Professor Lolwana nevertheless remained close to the Centre, always a quick call away, willing to offer sage advice and occasionally a gentle reminder not to stray too far from REAL’s stated purpose. She was always available for events, and to assist with projects. At the time of her passing she was working with REAL on a research program exploring community colleges as possible sites for supporting second chance matrics, and thinking about new work opportunities for young people in rural areas.

She was respected universally in all organisations she led. She never stood on ceremony, worked in t-shirts and jeans, often drove a small bakkie able to take on rural roads, lectured staff on reusing paperclips to avoid wasting taxpayers’ money, and insisted on all staff having tea together once a day. She read widely, drew on a broad range of perspectives and insights, and was open to ideas from people at all levels of the organisations she led. In all the places she worked and shared ideas, she exhorted staff to think critically and to reflect on how best to provide value to the public.

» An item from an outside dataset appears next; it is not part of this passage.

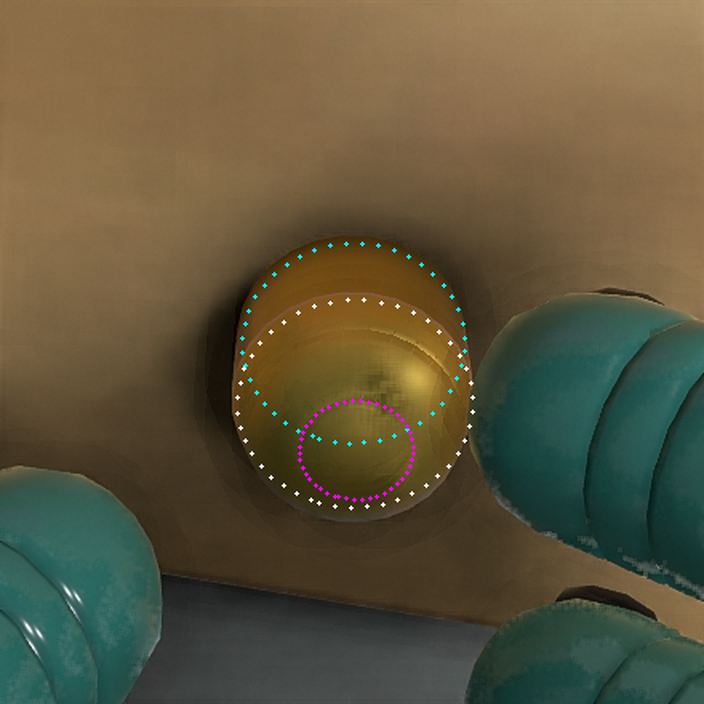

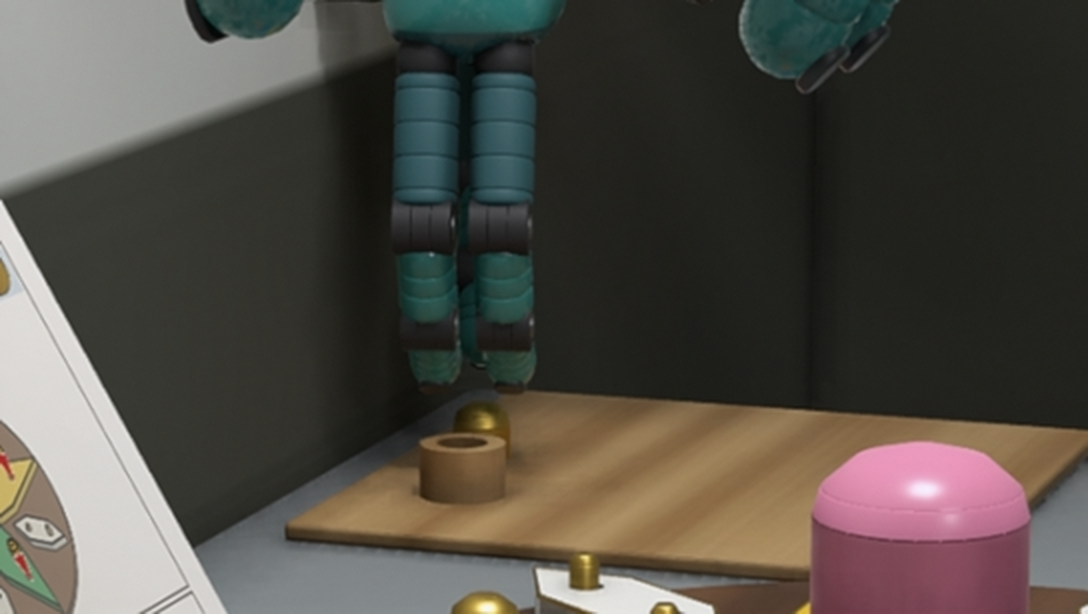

In retirement Professor Lolwana remained a formidable educational leader and thinker, often saying she was the busiest retired person she knew. At the time of her passing she was chairperson of the South African Qualifications Authority (SAQA), where she was leading an internal review process. Professor Lolwana was also the past chair of the Quality Council for Trades and Occupations (QCTO) and served on a number of ministerial commissions and committees.

Her ability to turn ideas into reality and her strength in bringing people together led institutions and companies to invite her to join boards, councils, and other oversight and leadership structures. She served in many commissions tasked with transforming education, among them the National Policy Education Initiative (NEPI), the National Commission for Higher Education (NCHE), and the National Committee on Further Education and Training (NCFET). She was a member of the Human Resource Development Council, chaired the East Cape Midlands TVET College Council and was a member of the Hotazel Manganese Mining Trust (HMMET) as well as the board of Conservation South Africa (CSA).

In South Africa, on the continent, and in the Commonwealth, Professor Lolwana served a number of education and training Associations, Boards, Foundations and Councils in various roles. She consulted to the World Bank, UNESCO, Nuffic, the International Labour Organisation (ILO), Norrag (the Network for International policies and cooperation in education), and the Association for the Development of Education in Africa (ADEA), amongst many others.

Professor Lolwana held a Ph.D. in Psychology from the University of Massachusetts at Amherst. She was twice awarded a Fulbright scholarship, and her research was over the years sponsored by the Kellogg, Rockefeller, and Ford Foundations and Swiss Development Aid, among others.

REAL owes a huge debt of gratitude to Professor Lolwana for the invaluable contribution she made to the Centre’s existence, direction, and significance in national and international policy formulation and debates. We send our heartfelt condolences to her family, colleagues, and friends.

Her fighting spirit, wisdom, commitment and dedication will be cherished and remain a guiding light to us all. REAL will always remain a tribute of her leadership. We will work to ensure that her vision and dedication continue to shape the future of South Africa’s educational landscape and to uplift young people, particularly those on society’s periphery.